Fear can often move stock markets lower, while optimism generally will lead to higher stock markets.
When a few large companies report solid earnings and higher earnings expectations stock markets often rise. When we hear daily reports of a potential global health risk, markets might endure a brief downturn.
Maintaining a properly-diversified portfolio is one the best defensive practices against making portfolio mistakes driven by fear.
No one enjoys fear, with perhaps a few exceptions such as fans of Halloween-esque events and movies or thrill seekers at an amusement park. Being fearful within the investing world should be avoided by diversification and asset allocation tailored to an individual’s needs.
Diversification means having a number of pieces inside a portfolio – different types of stocks and bonds is the general, yet overly simplistic idea.
Asset allocation is the percentage allocation to stock and the percentage allocation to bonds.
A diversified portfolio might fall into the categories of aggressive, balanced, conservative, or even somewhere in between.
An aggressive investor could imply that being nearly 100 percent stock so if the stock market rises 25 percent, the investor would expect a similar return. If markets fall 40 percent, well, that’s the risk – the portfolio probably would experience a similar drop.
Balanced investors might be more in the 50- to 60-percent stock to 40- to 50-percent bond. Personally, this is in-line with more of my investing beliefs and strategy as when markets rise, investors are usually pretty content. When markets become more volatile due to the fear of the unknown or other events, investors need to be protected a bit more. This is the hallmark of being diversified within your own asset allocation or risk level. A balanced approach can also be useful in at least a portion of a portfolio.
When markets bounce around, a balanced portfolio gives us a chance to buy a little more on the dip or take a little bit of gains on the portions that have moved higher.
Conservative investors may continue to struggle with ultra-low interest rates that fail to keep pace with low inflation. That will likely be a challenge for years to come because of the dynamics of Fed policy.
For these unforeseen events that are currently causing fear in markets and future events that will occur, having the appropriate strategy that mirrors risk tolerance should help one sleep better at night. This tactic applies to investors regardless of age.
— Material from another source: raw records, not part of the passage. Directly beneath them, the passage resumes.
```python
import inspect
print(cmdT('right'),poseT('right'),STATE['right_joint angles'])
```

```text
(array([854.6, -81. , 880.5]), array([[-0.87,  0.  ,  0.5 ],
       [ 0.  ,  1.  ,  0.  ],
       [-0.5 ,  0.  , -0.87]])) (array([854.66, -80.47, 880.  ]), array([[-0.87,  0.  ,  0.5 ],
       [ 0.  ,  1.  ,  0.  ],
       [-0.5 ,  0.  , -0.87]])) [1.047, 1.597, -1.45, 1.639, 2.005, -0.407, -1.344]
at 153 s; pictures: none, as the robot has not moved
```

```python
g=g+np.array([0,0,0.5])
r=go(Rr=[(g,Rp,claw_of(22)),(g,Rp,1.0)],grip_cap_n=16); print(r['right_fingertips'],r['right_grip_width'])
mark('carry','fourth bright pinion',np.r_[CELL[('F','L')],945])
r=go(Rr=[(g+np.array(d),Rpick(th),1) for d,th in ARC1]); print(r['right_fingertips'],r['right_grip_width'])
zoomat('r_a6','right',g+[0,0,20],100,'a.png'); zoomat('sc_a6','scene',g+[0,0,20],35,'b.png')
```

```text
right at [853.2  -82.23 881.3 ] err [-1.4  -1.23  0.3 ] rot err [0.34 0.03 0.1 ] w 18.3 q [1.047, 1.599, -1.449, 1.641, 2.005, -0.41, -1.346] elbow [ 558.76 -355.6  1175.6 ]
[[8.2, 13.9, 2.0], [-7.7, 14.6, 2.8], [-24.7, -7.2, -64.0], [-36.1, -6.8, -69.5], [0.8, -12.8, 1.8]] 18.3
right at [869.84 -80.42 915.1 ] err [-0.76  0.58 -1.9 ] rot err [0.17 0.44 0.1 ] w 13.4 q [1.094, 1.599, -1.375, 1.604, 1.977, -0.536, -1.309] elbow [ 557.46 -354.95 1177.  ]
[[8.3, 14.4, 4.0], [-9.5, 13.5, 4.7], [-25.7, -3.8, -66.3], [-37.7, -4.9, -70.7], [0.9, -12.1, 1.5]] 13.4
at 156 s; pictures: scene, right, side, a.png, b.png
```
For those in the throes of retirement, it is critical to focus on expense and income vs. trying to take too much risk in a portfolio. Knowing the cash flow in and out of the household budget and trying to live off of one’s anticipated retirement budget for a year or two prior to retirement, can help to reduce the worry of stock market gyrations.
This is general information designed to provide an overview of ideas and not meant to be specific advice. In fact, nearly all investors look at risk differently, as should be the case since individual goals vary.